推開紅豆要喂她進食的手,阮筠婷接過湯匙自己吃,她吃的很快,但是吃相併不粗魯,不多時就解決掉一碗,額頭上也見了汗。將蓋碗遞給紅豆,抹了把額頭道:“紅豆,纔剛韓媽媽來可提起老祖宗的腿疼病了?”
紅豆一愣,“不曾提起,姑娘,怎麼了?”
阮筠婷搖頭,“沒事,你去忙吧,我歇會兒。”
“誒。”紅豆應了一聲,輕手輕腳的收拾妥當,悄無聲息的退了下去。
阮筠婷躺在熱乎乎的被窩裡,昏昏欲睡之間還迷茫的想,那肉桂粥和藥酒也不知老太太照着吃了沒有,找機會她得問問才行。若不成,再換別的方子。
院子裡,煙翠正坐在木盆前輪着棒槌洗衣裳。聽見開門聲擡起頭,瞧見端着托盤下臺階的紅豆,鼻子裡哼出一聲,眼睛一翻,手上的力氣用的更足了:“哼,不過是踩了狗屎,還當自己真扒着如來佛的鼻孔眼兒了,也不撒泡尿自個兒照照。

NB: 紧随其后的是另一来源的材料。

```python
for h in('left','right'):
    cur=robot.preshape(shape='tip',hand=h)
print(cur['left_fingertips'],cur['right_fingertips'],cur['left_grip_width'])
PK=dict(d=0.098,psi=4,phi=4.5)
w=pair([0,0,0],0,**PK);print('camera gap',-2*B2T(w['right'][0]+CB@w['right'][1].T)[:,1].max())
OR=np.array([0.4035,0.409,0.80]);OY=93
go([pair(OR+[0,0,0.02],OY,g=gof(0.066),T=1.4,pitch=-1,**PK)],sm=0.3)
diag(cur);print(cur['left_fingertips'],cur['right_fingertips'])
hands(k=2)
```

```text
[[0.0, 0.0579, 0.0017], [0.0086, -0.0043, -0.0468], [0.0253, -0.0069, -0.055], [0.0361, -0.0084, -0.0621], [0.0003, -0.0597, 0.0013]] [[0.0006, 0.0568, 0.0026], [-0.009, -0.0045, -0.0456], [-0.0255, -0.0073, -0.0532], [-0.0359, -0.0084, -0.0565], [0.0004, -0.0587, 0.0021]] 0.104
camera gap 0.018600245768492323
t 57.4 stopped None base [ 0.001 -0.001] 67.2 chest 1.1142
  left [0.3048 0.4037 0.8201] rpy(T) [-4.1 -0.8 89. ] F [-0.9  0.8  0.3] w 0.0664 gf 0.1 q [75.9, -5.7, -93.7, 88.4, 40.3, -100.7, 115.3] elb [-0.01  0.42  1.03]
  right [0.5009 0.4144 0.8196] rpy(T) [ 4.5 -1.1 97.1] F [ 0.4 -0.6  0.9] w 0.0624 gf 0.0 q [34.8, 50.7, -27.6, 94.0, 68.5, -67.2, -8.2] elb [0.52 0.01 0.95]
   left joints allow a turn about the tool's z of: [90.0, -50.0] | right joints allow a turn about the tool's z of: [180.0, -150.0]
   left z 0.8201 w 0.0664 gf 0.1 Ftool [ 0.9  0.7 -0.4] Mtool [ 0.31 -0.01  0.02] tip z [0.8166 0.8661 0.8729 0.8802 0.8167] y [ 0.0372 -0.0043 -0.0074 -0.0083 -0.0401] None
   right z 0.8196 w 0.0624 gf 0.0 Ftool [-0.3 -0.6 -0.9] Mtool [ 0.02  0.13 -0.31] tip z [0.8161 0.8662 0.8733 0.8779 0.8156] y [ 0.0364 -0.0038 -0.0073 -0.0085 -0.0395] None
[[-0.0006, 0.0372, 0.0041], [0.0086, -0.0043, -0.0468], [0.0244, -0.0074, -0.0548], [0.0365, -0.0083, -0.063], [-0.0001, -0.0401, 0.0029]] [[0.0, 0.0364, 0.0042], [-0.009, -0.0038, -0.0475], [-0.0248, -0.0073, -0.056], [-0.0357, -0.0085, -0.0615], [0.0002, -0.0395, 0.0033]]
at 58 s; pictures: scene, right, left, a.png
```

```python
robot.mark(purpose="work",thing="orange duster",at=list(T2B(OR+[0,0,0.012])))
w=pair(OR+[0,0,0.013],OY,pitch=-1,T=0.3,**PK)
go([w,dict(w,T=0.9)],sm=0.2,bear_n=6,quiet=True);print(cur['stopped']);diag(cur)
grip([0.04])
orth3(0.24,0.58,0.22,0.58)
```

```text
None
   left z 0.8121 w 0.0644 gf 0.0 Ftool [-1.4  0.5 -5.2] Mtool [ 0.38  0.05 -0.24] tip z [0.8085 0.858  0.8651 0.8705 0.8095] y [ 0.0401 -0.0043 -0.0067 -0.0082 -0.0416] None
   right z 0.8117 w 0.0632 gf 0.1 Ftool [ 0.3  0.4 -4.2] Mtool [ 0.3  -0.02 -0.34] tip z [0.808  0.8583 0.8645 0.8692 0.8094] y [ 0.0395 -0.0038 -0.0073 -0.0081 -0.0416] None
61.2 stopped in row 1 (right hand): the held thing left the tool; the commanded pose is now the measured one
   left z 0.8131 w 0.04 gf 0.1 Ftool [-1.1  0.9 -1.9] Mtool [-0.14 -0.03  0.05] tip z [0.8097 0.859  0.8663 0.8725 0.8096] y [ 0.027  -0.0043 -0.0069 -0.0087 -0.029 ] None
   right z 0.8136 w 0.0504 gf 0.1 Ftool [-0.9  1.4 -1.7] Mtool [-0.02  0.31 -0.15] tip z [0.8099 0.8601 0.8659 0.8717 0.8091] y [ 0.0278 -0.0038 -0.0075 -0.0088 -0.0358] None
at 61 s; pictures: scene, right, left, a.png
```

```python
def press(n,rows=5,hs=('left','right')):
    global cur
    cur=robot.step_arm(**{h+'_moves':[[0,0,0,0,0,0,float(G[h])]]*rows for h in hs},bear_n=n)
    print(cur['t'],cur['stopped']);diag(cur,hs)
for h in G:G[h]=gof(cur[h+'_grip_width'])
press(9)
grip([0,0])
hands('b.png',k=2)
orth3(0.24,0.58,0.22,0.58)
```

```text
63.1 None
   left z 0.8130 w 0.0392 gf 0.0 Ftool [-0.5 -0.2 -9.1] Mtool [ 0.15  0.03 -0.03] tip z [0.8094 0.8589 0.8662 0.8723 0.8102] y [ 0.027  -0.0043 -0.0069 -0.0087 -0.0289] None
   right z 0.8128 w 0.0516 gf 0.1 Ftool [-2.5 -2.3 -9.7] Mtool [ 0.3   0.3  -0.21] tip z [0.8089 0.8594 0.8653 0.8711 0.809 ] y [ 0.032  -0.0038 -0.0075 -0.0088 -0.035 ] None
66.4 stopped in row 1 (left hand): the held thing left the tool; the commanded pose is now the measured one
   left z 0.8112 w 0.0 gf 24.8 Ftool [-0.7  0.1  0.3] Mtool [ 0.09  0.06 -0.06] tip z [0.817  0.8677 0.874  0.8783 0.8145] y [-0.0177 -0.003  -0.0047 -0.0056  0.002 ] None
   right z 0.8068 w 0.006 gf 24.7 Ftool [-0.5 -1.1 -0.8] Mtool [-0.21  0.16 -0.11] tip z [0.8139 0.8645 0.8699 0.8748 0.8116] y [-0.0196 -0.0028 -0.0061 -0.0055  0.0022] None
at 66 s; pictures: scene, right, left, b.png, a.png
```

”
紅豆聞言腳步一頓,抿了抿脣,她素來穩重,尖酸刻薄的話肚子裡是有的,卻如何思量也說不出口去,如今對上煙翠這個破落戶,若真吵起來,她都嫌掉價。
煙翠見紅豆不說話,氣焰越發盛了,將棒槌往木盆裡一摔,站起身雙手叉着水蛇腰,翻着眼睛道:“不過是個乳臭味乾的毛丫頭,伺候了主子,就端起主子的架子了,真真叫人笑掉大牙。主子是什麼樣兒?瞧西邊兒屋裡的那位纔是呢,你算個什麼東西!”
“你,你渾說什麼呢!”越聽味道越不對,紅豆急道:“你指桑罵槐的揣着什麼心,別當我小了你兩歲就不知你想什麼了,若是真的厲害,就別隻想攀高枝兒,好生拿出本事來叫姑娘賞識我才佩服你,如今說這等沒道理的話,怎麼,你連自己是誰的奴才都分不清了?”
“呸!”煙翠啐了一口,哼道:“別以爲做了個一等丫鬟就厲害到了哪兒去,說白了,你我都是一樣的人,不過是服侍人的,一樣都是給人當小老婆的命,將來鹿死誰手還不知道呢,還跟我充什麼大瓣兒蒜!”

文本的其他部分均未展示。